配布されているパンフレットの記載によると、林忠正は「1978(明治11)年のパリ万国博覧会を機に通訳として渡仏し」たとのことです。展示されているパスポートは明治11年のものなので、この渡仏のために取得したのでしょう。明治初期のパスポートは、今日の私達が見慣れているものとは、だいぶ違います。そもそも冊子形式ではありませんし、証明写真も貼付されていません。
調べてみたところ、外務省布達第1号(明治11年2月20日)「海外旅券規則」で「従来当省ヨリ発行候海外行免状之儀海外旅券ト改称別紙規則相定候条此旨布達候事」と定められたのが近代パスポートの始まりのようです。林忠正がパリ万博(明治11年5月20日~11月10日)の為に渡仏したのも同年ですから、これに基づきパスポートを得たのでしょう。
写真が無いのに、どのようにして本人を証しするかと言うと、人相書きがパスポートに記されています。顔かたちとか、各パーツの様子が簡潔に書かれていますが、当時としては、こうする以外に方法は無いでしょう。
パスポートに写真が貼付されるようになるのは、大正6年1月20日外務省令第1号で「第2条第2項ノ次ニ左ノ1項ヲ加フ」とあり、「本条ノ願書ニハ最近ノ撮影ニ係ル本人ノ写真2葉(手札形、半身、無台紙)ヲ添付スルヘシ但シ父又ハ母ノ旅券ニ併記スル5歳未満ノ子ニ付テハ此限ニ在ラス」で決まったようです。写真自体は幕末から存在していた筈ですが、万人が利用するようなものではなかったと思います。しかし大正時代くらいになれば、一般に写真が普及し、(今日でいうところの)「証明写真」の理解が広まっていたということなのだろうと思います。
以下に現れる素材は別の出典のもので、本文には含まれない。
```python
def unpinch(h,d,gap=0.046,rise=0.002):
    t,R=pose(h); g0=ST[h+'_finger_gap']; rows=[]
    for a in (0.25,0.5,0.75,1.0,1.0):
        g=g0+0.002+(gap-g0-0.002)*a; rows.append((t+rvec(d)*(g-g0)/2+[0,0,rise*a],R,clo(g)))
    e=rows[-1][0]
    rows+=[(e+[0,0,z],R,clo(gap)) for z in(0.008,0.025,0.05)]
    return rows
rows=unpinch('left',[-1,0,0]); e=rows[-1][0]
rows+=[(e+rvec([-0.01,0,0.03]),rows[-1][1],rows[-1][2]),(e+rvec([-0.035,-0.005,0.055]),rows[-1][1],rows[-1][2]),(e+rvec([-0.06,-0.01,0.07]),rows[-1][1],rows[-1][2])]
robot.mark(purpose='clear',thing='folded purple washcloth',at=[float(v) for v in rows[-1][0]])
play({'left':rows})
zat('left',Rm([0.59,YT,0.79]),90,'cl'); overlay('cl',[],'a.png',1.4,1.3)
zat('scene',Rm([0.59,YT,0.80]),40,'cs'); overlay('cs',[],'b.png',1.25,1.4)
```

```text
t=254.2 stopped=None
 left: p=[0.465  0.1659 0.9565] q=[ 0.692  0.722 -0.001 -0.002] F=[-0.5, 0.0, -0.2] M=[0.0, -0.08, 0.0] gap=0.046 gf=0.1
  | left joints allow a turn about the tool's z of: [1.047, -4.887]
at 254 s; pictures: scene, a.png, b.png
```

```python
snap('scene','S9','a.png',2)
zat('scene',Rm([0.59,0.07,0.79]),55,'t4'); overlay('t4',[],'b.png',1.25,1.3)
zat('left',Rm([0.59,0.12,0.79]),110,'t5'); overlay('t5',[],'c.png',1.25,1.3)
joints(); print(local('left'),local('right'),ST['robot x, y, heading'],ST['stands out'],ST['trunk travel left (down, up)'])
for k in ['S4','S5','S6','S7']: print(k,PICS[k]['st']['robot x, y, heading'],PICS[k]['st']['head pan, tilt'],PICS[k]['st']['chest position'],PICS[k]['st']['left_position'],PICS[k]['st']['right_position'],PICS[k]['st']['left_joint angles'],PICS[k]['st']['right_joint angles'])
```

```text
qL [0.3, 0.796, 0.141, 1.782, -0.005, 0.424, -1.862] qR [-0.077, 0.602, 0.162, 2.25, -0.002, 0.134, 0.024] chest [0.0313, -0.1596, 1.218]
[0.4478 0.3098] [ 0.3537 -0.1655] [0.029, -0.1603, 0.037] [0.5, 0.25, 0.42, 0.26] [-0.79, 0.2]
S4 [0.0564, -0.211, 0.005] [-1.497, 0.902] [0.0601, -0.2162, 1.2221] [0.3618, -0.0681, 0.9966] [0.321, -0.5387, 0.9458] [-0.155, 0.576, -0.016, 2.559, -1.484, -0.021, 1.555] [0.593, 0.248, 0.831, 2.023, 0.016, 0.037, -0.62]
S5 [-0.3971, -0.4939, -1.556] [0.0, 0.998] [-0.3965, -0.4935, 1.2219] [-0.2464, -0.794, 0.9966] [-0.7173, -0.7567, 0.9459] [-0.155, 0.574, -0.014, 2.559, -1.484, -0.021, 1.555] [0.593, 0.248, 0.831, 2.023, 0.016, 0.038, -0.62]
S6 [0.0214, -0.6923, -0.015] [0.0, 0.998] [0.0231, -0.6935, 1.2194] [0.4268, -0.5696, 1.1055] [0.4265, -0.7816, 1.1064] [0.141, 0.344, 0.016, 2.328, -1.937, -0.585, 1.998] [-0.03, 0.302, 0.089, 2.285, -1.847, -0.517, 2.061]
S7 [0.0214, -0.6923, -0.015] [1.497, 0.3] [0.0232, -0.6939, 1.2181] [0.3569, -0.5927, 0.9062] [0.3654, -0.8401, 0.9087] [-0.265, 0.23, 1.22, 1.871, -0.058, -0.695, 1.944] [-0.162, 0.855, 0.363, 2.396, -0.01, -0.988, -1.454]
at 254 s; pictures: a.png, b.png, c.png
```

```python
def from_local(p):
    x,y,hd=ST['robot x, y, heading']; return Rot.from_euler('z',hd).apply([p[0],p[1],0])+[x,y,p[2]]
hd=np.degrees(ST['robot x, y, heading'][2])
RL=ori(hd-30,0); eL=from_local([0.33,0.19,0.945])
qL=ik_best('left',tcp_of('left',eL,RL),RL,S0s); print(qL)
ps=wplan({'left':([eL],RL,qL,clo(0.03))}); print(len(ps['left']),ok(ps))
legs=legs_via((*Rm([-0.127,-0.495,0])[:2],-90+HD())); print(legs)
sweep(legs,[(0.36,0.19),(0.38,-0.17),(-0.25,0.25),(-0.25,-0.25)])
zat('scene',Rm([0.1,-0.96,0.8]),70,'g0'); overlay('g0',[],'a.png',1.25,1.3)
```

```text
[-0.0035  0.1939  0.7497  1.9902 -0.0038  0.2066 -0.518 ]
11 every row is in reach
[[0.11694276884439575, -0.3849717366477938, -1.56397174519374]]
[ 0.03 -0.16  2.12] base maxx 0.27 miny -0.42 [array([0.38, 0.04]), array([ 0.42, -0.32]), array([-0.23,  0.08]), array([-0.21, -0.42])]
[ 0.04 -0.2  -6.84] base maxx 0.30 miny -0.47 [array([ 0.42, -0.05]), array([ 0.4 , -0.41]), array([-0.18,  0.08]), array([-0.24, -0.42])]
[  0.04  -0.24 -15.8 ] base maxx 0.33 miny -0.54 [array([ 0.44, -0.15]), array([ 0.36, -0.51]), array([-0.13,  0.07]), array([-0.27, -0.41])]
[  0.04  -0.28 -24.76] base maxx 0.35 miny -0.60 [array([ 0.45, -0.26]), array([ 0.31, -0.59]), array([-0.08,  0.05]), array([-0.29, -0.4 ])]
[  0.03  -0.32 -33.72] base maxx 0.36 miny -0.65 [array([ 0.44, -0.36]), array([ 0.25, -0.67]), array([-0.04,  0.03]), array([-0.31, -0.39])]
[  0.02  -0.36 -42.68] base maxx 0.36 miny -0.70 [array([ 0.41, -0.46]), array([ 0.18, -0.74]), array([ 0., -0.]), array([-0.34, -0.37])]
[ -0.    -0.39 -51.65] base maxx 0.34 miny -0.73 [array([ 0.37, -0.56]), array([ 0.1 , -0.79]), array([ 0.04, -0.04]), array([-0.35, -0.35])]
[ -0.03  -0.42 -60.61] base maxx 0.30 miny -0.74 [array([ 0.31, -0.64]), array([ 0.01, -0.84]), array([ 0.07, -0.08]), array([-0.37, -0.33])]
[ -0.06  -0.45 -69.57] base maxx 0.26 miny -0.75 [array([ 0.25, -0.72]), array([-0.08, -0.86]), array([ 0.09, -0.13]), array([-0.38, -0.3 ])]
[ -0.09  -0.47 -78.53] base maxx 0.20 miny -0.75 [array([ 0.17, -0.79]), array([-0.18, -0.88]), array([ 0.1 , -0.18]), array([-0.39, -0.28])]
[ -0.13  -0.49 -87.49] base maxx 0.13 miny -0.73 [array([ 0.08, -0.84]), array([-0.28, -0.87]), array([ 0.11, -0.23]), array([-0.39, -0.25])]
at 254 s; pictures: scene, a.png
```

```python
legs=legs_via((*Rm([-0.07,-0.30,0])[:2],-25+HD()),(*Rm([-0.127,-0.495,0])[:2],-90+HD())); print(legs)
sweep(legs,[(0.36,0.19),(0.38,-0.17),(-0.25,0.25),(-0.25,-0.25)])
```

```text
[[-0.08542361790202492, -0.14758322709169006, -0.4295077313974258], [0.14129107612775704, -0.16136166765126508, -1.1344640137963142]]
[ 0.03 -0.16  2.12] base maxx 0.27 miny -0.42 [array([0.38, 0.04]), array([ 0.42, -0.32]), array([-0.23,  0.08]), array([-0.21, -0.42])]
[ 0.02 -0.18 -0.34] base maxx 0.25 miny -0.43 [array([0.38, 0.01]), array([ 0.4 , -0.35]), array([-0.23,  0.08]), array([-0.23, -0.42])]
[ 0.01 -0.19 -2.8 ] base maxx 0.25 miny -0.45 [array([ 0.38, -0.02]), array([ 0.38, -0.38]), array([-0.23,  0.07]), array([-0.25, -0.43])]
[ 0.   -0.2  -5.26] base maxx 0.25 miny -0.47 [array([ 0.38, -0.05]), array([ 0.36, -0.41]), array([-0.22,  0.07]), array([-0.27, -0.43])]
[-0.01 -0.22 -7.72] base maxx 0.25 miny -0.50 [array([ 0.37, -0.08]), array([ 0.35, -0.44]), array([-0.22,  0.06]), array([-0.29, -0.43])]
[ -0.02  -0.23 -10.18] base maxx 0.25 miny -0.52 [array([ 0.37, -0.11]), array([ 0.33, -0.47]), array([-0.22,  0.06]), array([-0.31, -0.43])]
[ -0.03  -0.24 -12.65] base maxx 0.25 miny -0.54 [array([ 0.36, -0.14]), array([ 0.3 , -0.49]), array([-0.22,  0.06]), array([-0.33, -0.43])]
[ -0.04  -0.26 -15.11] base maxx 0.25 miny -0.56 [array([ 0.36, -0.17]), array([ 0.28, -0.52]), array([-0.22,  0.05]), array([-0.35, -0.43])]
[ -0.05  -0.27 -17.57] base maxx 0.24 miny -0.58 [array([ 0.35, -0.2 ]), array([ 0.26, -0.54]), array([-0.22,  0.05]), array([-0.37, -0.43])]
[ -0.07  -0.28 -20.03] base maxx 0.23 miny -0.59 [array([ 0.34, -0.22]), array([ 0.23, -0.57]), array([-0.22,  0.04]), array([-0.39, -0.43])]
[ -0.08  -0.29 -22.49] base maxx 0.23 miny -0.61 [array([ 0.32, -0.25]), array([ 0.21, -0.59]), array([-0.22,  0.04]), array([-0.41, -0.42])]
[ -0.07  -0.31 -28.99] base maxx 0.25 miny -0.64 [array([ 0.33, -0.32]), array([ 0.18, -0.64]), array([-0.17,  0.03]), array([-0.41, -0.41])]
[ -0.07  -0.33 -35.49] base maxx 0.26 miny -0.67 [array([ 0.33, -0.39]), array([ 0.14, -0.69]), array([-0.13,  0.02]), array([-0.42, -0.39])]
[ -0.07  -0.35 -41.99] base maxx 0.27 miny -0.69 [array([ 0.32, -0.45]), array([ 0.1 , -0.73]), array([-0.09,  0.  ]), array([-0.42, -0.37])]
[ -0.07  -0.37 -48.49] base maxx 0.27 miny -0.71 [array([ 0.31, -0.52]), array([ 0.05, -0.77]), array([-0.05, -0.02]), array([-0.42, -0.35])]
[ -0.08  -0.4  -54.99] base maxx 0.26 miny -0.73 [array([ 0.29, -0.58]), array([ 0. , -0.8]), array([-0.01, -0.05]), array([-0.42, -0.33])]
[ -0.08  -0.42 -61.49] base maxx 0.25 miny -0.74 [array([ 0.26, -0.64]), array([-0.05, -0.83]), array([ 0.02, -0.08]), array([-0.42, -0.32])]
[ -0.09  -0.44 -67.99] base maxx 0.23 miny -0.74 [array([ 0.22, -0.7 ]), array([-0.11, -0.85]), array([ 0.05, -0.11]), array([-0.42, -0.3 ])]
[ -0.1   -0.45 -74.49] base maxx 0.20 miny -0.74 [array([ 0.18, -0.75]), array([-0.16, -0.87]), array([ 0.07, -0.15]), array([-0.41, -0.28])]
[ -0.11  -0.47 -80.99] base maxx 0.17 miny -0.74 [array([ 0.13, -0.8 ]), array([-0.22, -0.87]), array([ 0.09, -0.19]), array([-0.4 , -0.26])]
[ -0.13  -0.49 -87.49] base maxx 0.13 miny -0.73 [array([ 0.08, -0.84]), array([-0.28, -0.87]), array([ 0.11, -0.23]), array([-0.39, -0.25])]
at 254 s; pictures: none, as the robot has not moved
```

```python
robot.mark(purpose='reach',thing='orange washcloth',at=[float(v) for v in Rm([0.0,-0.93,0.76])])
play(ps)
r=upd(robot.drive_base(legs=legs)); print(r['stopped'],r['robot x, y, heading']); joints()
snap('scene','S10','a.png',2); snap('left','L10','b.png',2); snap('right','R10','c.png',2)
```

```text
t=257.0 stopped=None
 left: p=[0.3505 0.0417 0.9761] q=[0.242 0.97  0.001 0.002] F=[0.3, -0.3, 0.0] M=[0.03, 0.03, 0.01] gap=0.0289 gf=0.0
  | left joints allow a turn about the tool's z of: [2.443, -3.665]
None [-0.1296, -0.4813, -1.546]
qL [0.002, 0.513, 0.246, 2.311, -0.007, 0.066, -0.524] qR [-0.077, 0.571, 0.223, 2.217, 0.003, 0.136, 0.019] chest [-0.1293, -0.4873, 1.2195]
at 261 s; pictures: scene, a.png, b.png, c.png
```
では冊子形式になったのが何時頃かというと、外務省領事局旅券課による「旅券の変遷と最近の動向(海外渡航文書150周年に際して)」(平成28年6月)という資料によると、「大正15(1926)年 冊子型の旅券に改定(1/1開始)」とあります。外務省のWebにある「外交史料 Q&A その他」では「1920年(大正9年)にパリで開催されたパスポートに関する国際会議においてパスポートの形態を国際的に「手帳型」に統一する決議が採択されたことを受け、日本政府もこれに倣いました。」と説明されています。この件の根拠となる外務省令を官報で探してみましたが、見つけられませんでした。